Intrauterine Foreign Bodies: A Toxic Effect of Leukocyte Extracts on Rat Morulae in Vitro

EARL L. PARR 1

1 The Rockefeller University, New York City, New York 10021


Rat morulae were incubated in vitro so that they formed the blastocyst cavity during incubation. If an extract of polymorphonuclear leukocytes was added to the culture medium, the formation of the blastocyst cavity was prevented. The concentration of leukocyte extract required in the culture medium to arrest all ova before blastulation was about equal to that which was calculated to occur in the lumen of the rat uterus containing a foreign body, as determined by a comparison of lysozyme and beta-glucuronidase activities in the extracts and in uterine washings. It appears possible that the leukocyte components or products in the lumens of rat horns containing foreign bodies can be responsible for the infertility of these horns.

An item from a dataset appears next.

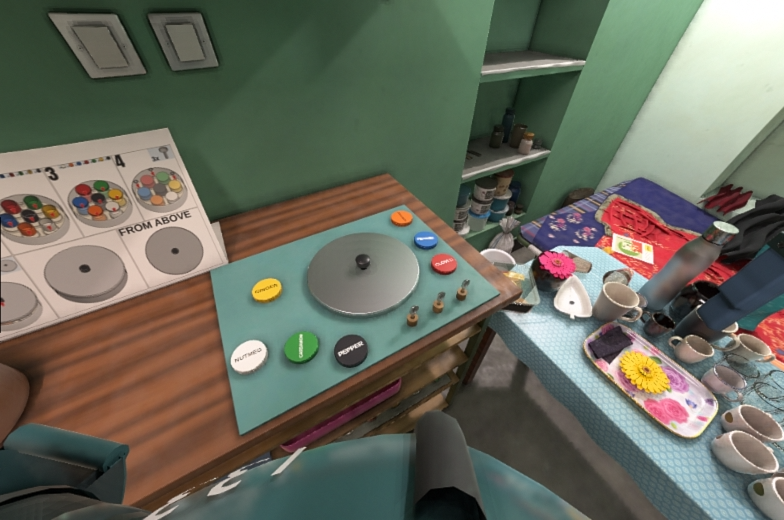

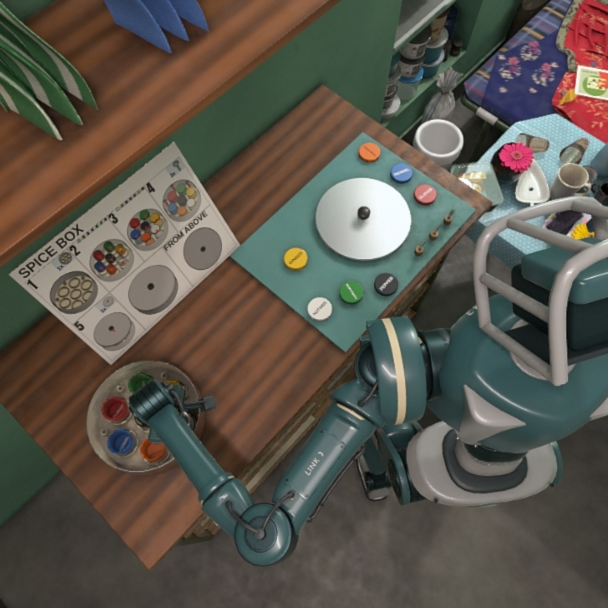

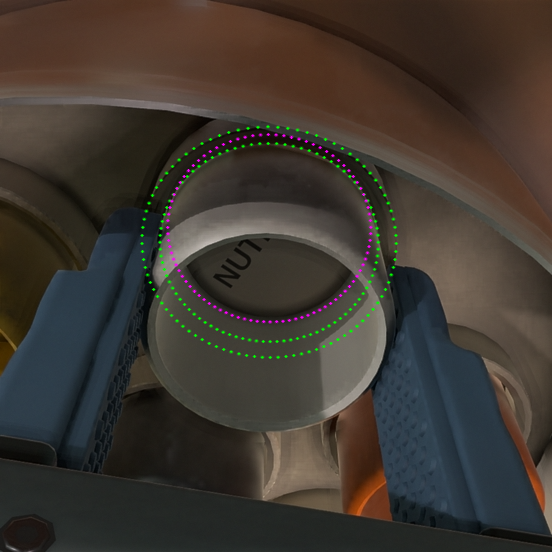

Studies on the nature of the factors that arrested the development of ova in vitro showed that: (1) they were not associated with leukocyte lysosomes, (2) they were resistant to heating at acid or alkaline pH, (3) they could be fractionated by dialysis into three fractions, each of which was inactive by itself, but which exhibited the original toxicity upon being recombined, and (4) that the toxic factors were not limited to leukocytes, but rather were present in all of the eight cell types assayed for this activity. These results support the hypothesis that factors derived from degenerating polymorphonuclear leukocytes, or perhaps from damaged uterine cells, exert a toxic effect on fertilized ova in uteri containing foreign bodies and are thus responsible for infertility.